The story goes that when he was a kid, Mercury stole his older brother Apollo’s cattle. He had shoes made of bark and grass to disguise his footprints, and he drove the cattle very far away and tried to confuse everyone. When Apollo found out it was his little brother that stole his sheep he was furious!

I don’t know about you, but I wish the Congress had only stolen cattle. We could maybe give them some slack.

Of course Mercury (Hermes) denied he had stolen the cattle claiming he was only an innocent little brother. Apollo ended up forgiving him though because Mercury played the lyre so well that he gave in. The music was just too sweet. Mercury then gave him the lyre. What a guy.

This was before rap. If Mercury had been a rap artist, Apollo might have whipped him to death, as he did another guy for having played the lyre too well. The egos of the Gods have not changed.

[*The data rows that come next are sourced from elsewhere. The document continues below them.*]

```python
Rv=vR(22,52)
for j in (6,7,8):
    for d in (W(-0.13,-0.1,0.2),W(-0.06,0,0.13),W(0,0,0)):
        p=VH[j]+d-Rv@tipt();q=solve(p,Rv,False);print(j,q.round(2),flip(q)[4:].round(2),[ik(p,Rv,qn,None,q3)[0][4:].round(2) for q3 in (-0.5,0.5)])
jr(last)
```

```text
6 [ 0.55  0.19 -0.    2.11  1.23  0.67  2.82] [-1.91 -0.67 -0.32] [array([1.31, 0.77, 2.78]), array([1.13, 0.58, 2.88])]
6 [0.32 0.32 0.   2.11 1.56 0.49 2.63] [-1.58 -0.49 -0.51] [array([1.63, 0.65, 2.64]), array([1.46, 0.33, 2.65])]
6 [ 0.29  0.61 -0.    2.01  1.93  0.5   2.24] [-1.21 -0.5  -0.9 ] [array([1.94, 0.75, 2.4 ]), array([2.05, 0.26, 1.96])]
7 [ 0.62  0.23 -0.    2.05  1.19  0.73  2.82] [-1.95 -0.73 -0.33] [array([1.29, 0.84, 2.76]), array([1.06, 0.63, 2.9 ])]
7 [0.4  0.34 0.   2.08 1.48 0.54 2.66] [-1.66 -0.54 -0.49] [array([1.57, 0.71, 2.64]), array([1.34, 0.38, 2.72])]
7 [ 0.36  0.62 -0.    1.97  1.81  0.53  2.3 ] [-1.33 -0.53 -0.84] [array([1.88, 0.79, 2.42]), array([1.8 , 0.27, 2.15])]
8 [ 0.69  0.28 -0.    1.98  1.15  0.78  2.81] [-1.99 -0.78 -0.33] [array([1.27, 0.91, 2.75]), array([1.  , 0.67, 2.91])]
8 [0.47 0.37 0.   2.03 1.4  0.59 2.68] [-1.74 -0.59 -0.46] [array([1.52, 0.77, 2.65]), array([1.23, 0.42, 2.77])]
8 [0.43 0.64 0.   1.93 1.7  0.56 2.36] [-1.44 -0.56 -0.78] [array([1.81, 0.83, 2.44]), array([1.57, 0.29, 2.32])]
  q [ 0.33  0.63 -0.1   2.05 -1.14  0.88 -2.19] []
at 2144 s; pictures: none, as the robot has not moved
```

Evidently though, Mercury’s lyre playing was not better than Apollo’s but just good enough to charm him into forgiving him for stealing the cattle. In fact, Apollo had pretty much got screwed, because he never got his cattle back. The guy was just stupid.

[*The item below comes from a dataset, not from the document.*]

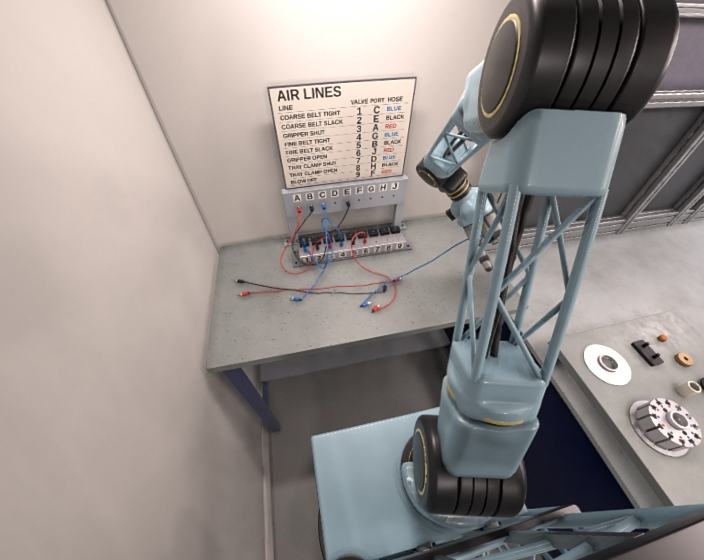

The Romans thought that this was the world’s first business deal. Not much different than the workers amnesty program being suggested on the floor of the Senate today.

And to get us to stop thinking about the border problems, they all started turing over a new leaf.
No more were lobbyists going to fly them to Cacun.

Seeing all those Senators going all around saying “No lunches, no dinners! Why, no lobbyists are going to bribe us with free meals ever again. Why…we’ll go Dutch!”

This means you an I will pick up the bill.

There was Congressman on all the news programs; Democrats and Republicans pandering shamelessly and obsequiously to both the illegal aliens and the American people. They actually had to work today.

Work hard at convincing the American people that amnesty for all the illegal aliens already here is only right---because they are 90% of the work force here! And we don’t want to put up walls, why…that would be mean, and all those people just work so hard.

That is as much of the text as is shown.